Cette situation indigne aurait perduré pendant des années. Fin 2017, Richard Douard, alors président du CDC, Xavier de Bonnaventure, membre du comité d'éthique, ainsi que la professeure Brigitte Mauroy, présidente de ce même comité, avaient démissionné pour protester face à l'inaction des pouvoirs publics. 
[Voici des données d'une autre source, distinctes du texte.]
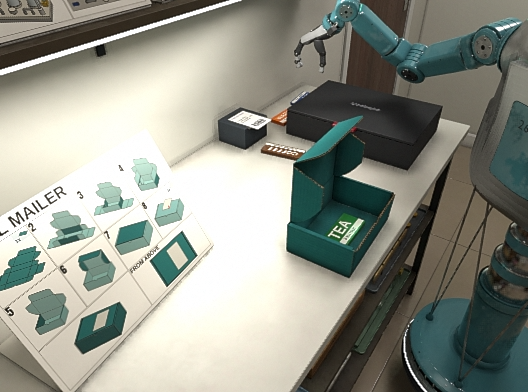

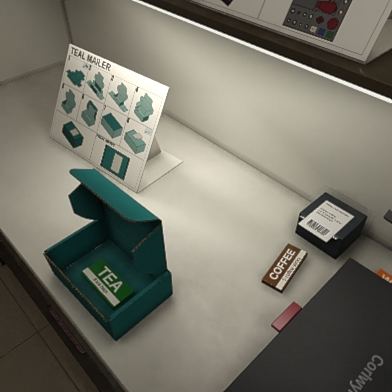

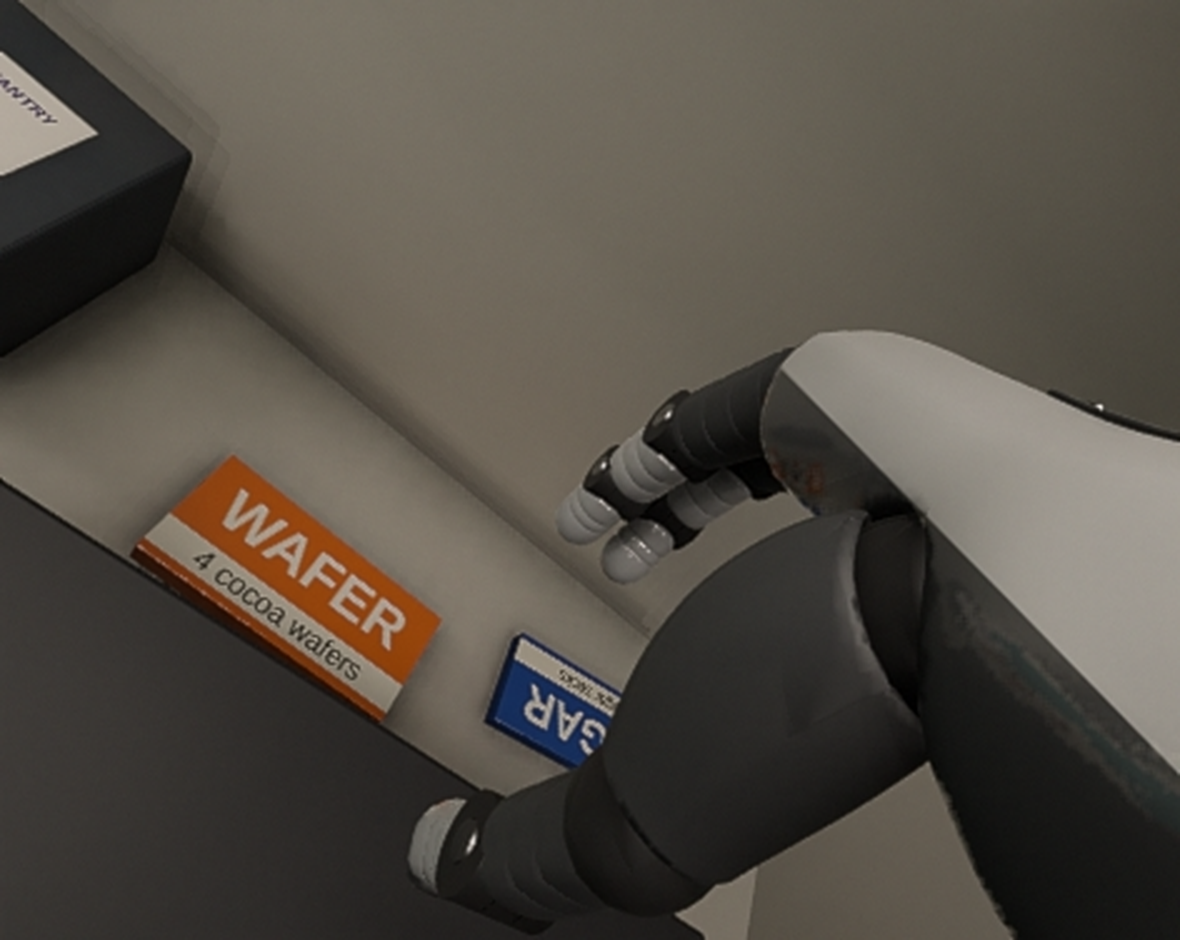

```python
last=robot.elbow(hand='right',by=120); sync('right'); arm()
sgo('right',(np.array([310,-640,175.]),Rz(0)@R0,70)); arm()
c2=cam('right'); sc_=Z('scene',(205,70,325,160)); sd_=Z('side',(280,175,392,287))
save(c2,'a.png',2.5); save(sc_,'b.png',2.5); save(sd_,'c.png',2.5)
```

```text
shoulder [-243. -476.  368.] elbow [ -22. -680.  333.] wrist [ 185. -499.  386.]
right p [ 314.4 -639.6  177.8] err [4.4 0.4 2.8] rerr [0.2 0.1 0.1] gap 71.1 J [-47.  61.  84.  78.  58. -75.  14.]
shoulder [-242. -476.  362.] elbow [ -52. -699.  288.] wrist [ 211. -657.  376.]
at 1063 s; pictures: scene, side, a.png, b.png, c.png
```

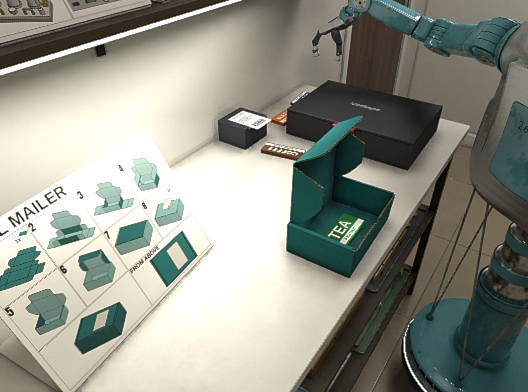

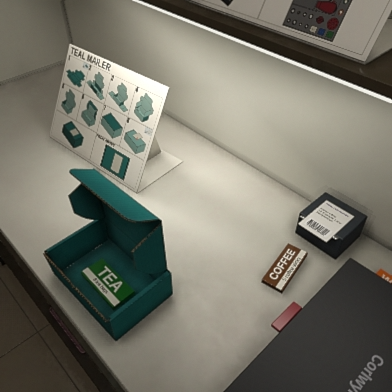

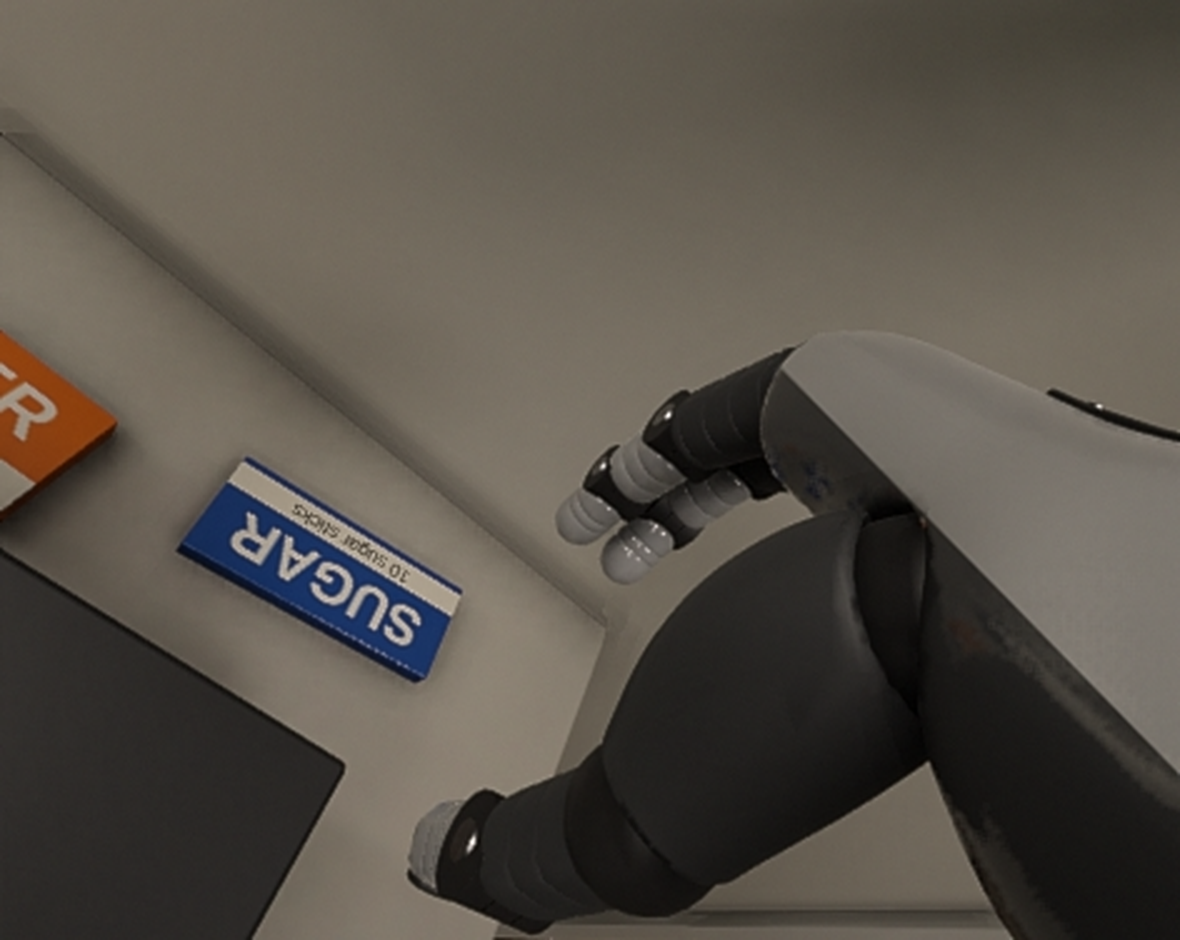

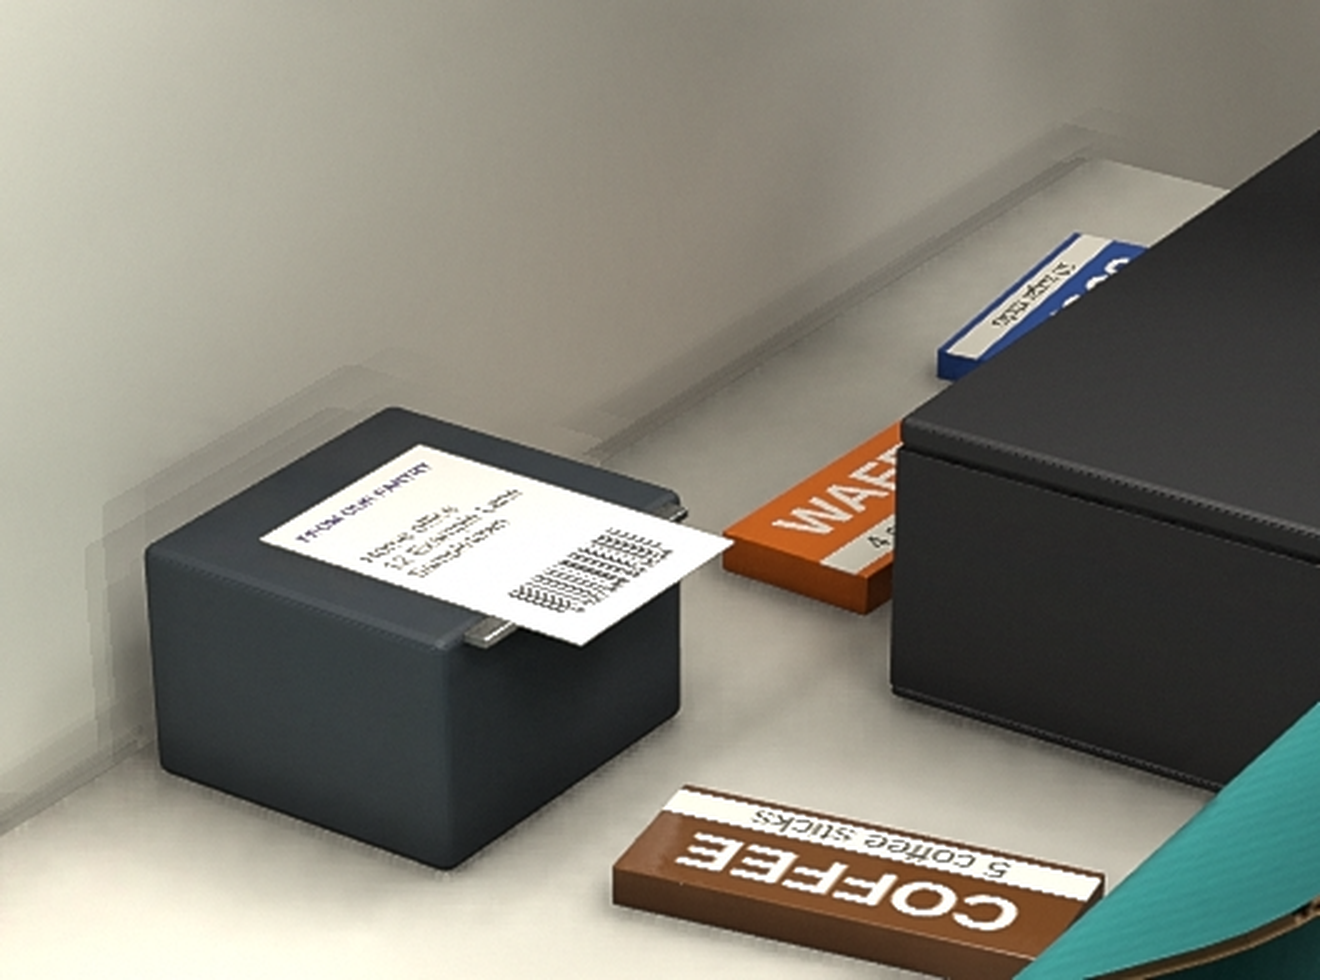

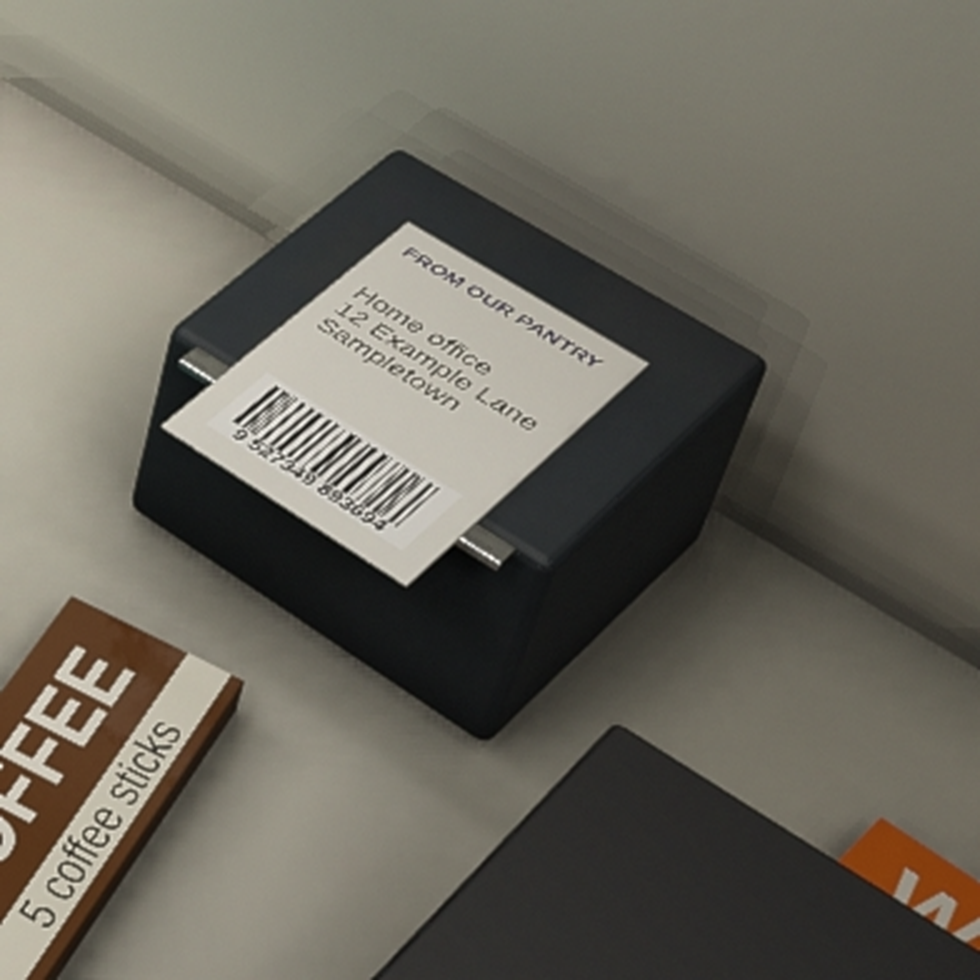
Egalement contactée par LCI, Brigitte Mauroy assure avoir quitté ses fonctions pour les raisons expliquées dans l’article de L’Express : "J’étais présidente du comité d’éthique, un poste très honorifique étant donné que c’est le cœur de l’anatomie française et j’avais bien mes raisons de démissionner, tout comme Xavier de Bonnaventure et Richard Douard. A cette époque-là, on n’a pas prévenu la presse parce qu’on voulait ménager l’anatomie française. Tout simplement parce que dans les autres laboratoires des autres facultés de France, ça ne se passe pas comme ça. On traite les corps avec un esprit d’éthique et un humanisme en considérant que ceux qui ont légué leur corps ont fait un acte citoyen." 

Avec de telles révélations, le risque est d'ailleurs que le scandale génère une psychose chez les futurs donneurs et retentisse sur les autres facultés qui, elles, adoptent un bon comportement.

"Si les familles portent plainte, l’affaire passe au pénal"

Comme nous l'a confirmé Jérôme Marthy, une saisine du Conseil de l'Ordre des médecins, dite ordinale, est par ailleurs partie ce mercredi. Selon d’autres sources également contactées par LCI et qui ont tenu à garder l’anonymat, "pour que les choses bougent concrètement, il faudrait que les familles des dépouilles des défunts témoignent" : "On s’imagine toujours que les gens qui donnent leurs corps sont des SDF. Or, pas du tout : c’est souvent des CSP+. Et alors si les familles portent plainte, l’affaire passe au pénal. Et les familles ne connaissent pas forcément le chemin de la plainte. Comme cette pratique infâme a duré pendant des années, des milliers de personnes sont concernées."

En fin de journée ce mercredi, en réaction à l'enquête, l'Université René-Descartes a annoncé la fermeture provisoire du Centre du Don des Corps.